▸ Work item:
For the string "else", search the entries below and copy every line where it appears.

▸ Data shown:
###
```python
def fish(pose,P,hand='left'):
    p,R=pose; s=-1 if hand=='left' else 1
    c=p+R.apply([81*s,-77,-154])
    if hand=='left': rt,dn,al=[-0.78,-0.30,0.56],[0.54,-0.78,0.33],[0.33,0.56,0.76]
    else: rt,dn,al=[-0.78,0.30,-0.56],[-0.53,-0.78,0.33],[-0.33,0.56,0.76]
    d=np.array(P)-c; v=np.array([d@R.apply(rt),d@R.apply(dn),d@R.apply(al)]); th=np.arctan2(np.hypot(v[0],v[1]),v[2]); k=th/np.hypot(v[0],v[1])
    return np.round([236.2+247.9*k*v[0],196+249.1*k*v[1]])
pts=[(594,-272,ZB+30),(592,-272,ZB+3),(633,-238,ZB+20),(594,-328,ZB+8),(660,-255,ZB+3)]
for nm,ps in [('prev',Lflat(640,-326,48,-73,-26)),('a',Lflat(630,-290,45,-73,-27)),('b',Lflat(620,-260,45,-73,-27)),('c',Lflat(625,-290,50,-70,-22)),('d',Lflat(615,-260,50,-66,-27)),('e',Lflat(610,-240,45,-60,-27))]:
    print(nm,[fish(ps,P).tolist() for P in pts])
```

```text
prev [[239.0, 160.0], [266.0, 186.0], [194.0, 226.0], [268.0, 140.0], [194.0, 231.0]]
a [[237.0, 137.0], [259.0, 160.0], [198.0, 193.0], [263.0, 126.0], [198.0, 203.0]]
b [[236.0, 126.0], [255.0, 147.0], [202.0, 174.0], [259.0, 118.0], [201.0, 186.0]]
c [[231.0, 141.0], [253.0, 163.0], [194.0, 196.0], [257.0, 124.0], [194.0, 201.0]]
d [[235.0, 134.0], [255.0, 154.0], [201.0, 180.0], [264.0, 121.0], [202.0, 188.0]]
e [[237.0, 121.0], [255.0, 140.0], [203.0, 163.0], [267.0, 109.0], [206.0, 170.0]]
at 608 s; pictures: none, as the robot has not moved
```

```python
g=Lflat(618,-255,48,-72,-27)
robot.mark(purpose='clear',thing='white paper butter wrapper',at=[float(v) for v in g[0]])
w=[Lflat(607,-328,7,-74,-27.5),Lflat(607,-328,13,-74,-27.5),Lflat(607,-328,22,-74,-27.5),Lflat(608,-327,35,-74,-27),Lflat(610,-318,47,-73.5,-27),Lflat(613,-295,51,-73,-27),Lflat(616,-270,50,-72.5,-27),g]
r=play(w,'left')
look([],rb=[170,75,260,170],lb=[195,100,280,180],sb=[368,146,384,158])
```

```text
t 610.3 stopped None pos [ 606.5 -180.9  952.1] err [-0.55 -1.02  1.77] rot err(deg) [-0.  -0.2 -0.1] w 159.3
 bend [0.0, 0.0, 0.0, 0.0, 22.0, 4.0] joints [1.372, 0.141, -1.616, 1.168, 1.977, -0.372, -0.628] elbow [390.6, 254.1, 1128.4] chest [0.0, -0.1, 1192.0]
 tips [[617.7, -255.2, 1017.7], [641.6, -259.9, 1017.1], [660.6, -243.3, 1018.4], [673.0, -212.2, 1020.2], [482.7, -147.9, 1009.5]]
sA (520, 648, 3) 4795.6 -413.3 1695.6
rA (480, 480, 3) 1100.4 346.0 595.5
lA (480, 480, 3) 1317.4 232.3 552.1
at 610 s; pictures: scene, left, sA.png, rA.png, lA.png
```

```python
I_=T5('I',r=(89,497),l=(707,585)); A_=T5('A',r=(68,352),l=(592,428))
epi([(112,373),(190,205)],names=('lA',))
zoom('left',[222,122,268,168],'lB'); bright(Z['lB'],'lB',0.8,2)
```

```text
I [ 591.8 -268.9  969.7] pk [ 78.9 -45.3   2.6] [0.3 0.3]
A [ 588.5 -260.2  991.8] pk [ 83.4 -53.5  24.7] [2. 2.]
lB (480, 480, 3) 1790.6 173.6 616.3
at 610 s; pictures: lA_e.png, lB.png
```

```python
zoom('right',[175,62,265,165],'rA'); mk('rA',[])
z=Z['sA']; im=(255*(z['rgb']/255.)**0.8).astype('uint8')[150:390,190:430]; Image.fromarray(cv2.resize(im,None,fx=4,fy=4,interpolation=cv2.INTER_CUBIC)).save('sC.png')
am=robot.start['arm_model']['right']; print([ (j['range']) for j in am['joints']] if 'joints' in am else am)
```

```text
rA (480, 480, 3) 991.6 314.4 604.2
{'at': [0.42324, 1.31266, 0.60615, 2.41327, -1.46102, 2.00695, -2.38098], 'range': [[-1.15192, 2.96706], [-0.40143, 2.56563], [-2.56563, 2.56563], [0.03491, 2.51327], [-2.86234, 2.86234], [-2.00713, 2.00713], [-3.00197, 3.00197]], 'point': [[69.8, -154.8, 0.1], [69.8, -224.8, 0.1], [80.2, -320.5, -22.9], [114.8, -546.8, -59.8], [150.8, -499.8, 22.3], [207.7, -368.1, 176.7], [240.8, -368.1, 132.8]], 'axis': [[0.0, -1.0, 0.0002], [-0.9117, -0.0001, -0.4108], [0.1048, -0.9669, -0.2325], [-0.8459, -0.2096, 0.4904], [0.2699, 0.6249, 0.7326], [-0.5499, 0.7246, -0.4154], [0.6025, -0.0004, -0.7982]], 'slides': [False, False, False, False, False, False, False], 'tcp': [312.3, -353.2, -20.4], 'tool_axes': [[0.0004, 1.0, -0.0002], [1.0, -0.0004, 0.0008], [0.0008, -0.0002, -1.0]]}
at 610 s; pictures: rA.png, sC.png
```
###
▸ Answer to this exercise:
    p,R=pose; s=-1 if hand=='left' else 1
    else: rt,dn,al=[-0.78,0.30,-0.56],[-0.53,-0.78,0.33],[-0.33,0.56,0.76]
am=robot.start['arm_model']['right']; print([ (j['range']) for j in am['joints']] if 'joints' in am else am)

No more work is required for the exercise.